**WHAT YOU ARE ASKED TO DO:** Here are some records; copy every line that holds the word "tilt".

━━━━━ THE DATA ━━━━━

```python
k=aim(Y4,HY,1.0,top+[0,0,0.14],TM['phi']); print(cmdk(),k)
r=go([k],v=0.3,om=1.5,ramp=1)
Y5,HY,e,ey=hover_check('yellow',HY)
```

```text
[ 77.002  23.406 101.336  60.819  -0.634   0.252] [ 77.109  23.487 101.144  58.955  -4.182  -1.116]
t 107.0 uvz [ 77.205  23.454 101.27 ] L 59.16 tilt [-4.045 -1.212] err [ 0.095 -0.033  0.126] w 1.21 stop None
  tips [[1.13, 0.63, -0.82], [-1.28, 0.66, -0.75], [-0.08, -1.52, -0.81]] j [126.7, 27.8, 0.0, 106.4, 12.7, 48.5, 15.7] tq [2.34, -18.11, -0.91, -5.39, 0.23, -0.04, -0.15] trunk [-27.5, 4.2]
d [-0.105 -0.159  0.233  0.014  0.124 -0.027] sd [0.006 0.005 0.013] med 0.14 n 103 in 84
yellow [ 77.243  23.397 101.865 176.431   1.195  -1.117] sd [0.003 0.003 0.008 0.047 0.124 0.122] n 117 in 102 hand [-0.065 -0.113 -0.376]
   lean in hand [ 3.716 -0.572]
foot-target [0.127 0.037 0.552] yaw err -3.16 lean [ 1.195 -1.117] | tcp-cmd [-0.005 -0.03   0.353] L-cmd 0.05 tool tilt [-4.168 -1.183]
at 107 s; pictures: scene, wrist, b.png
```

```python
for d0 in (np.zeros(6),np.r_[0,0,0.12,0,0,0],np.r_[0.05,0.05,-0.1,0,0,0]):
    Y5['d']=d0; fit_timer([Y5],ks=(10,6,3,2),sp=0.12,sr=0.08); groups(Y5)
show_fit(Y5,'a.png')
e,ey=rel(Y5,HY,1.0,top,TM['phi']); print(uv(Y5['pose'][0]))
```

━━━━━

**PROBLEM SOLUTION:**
t 107.0 uvz [ 77.205  23.454 101.27 ] L 59.16 tilt [-4.045 -1.212] err [ 0.095 -0.033  0.126] w 1.21 stop None
foot-target [0.127 0.037 0.552] yaw err -3.16 lean [ 1.195 -1.117] | tcp-cmd [-0.005 -0.03   0.353] L-cmd 0.05 tool tilt [-4.168 -1.183]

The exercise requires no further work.